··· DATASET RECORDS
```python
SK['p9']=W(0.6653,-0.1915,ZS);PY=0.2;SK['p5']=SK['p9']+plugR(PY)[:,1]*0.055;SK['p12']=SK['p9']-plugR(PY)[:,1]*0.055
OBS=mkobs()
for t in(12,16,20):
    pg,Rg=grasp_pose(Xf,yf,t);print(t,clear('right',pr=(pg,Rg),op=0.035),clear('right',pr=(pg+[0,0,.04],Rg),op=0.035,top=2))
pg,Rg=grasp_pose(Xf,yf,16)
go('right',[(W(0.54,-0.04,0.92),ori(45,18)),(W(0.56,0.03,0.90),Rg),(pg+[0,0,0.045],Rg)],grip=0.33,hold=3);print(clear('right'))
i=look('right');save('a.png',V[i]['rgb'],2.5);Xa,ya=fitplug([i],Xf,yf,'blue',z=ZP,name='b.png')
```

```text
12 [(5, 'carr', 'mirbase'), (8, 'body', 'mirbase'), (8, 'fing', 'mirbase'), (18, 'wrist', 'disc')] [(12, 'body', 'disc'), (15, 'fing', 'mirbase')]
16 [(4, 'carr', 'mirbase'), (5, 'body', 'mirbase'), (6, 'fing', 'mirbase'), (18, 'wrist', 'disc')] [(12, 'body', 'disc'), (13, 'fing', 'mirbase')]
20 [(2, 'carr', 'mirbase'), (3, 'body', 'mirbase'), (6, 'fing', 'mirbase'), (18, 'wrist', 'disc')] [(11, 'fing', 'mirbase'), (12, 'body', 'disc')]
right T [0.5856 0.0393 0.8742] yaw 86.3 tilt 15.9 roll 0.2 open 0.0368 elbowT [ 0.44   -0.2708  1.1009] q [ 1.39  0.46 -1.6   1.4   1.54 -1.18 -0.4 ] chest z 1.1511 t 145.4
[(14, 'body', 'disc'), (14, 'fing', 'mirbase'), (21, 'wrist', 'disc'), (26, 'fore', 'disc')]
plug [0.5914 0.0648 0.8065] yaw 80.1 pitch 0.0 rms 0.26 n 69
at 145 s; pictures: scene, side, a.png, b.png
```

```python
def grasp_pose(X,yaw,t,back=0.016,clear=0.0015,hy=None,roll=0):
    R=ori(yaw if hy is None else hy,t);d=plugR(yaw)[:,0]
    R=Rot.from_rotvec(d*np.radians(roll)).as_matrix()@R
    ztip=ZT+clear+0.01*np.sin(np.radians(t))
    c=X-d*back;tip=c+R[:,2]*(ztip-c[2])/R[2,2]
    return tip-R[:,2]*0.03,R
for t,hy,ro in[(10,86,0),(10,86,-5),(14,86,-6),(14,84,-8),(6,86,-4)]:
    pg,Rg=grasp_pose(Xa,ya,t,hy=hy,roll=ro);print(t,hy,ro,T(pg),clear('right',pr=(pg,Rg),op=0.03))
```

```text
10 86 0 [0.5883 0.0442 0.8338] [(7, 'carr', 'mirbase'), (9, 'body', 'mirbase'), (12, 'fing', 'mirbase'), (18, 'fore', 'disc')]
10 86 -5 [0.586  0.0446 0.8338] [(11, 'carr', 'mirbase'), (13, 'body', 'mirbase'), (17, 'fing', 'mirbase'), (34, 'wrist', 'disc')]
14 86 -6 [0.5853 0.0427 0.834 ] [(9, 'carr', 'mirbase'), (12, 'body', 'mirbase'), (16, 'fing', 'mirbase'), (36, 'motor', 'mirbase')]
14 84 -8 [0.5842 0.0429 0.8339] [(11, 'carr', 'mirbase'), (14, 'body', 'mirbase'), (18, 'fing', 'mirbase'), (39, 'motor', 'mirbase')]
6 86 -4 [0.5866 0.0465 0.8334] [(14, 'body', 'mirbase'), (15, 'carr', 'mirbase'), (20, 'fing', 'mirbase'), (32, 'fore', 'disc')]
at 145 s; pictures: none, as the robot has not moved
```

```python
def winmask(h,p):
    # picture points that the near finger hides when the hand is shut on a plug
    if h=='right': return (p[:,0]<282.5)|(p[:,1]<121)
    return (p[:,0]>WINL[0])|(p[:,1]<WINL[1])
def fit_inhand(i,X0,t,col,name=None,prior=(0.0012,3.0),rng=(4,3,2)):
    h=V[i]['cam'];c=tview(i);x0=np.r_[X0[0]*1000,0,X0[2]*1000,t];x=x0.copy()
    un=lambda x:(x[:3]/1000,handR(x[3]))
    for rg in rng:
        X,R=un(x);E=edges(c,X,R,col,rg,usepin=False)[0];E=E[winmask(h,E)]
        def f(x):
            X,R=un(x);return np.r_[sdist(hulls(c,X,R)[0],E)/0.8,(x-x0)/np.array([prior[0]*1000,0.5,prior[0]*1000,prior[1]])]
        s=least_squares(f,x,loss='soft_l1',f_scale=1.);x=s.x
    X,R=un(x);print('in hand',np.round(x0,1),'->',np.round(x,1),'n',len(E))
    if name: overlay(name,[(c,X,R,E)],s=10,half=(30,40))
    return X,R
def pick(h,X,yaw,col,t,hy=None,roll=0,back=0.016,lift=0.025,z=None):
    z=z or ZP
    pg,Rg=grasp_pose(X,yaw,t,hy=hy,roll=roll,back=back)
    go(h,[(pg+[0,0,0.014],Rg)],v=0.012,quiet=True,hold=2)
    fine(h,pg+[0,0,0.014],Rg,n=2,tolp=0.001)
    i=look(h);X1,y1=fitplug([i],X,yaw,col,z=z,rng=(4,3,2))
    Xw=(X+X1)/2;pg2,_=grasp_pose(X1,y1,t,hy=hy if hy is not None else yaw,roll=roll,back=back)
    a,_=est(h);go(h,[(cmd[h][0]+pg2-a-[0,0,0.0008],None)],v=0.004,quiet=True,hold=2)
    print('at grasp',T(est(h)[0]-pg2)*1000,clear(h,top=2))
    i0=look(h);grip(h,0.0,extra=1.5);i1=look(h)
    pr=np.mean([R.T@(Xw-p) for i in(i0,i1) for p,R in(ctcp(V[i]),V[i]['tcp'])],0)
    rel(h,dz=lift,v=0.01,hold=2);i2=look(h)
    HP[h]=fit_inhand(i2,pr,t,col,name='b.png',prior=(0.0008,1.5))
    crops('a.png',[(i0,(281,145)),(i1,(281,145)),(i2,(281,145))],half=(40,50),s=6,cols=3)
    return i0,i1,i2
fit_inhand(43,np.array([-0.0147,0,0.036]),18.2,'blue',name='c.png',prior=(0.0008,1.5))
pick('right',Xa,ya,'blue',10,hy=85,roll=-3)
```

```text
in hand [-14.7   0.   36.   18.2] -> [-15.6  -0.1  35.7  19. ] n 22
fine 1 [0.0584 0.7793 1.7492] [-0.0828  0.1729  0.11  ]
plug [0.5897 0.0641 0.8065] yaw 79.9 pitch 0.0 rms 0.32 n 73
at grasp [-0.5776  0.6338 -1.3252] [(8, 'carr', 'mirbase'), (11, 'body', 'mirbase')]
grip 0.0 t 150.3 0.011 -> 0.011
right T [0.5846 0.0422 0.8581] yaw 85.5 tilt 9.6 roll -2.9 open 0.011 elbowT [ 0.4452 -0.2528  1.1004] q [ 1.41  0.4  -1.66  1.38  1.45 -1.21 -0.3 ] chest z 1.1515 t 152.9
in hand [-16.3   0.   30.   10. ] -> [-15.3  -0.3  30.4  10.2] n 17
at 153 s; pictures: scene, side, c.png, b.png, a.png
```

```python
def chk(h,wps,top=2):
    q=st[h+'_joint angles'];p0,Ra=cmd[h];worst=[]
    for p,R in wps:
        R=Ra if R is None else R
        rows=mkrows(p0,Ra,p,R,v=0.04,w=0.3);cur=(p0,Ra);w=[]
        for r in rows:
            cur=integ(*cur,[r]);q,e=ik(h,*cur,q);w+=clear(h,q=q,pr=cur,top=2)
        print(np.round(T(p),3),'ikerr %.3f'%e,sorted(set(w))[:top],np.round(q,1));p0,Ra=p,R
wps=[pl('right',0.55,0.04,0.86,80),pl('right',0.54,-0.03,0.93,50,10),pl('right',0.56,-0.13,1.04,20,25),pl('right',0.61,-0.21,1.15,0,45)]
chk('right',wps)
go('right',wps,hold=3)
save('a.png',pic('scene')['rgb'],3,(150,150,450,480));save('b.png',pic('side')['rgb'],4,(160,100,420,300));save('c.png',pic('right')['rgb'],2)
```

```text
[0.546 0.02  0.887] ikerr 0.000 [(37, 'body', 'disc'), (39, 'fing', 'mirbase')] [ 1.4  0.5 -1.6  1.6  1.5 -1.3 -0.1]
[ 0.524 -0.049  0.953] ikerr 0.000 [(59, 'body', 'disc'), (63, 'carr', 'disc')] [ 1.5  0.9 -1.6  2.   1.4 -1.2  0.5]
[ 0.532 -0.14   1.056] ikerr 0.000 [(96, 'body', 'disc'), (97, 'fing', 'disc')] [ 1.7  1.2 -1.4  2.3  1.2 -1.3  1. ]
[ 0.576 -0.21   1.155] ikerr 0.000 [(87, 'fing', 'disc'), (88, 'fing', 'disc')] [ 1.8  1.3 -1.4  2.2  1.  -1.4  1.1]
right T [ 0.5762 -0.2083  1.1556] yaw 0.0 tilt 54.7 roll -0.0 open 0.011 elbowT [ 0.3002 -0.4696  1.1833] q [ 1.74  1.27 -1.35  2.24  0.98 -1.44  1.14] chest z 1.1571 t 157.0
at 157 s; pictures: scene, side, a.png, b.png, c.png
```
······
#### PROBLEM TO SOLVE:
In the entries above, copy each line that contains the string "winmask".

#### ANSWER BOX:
def winmask(h,p):
        X,R=un(x);E=edges(c,X,R,col,rg,usepin=False)[0];E=E[winmask(h,E)]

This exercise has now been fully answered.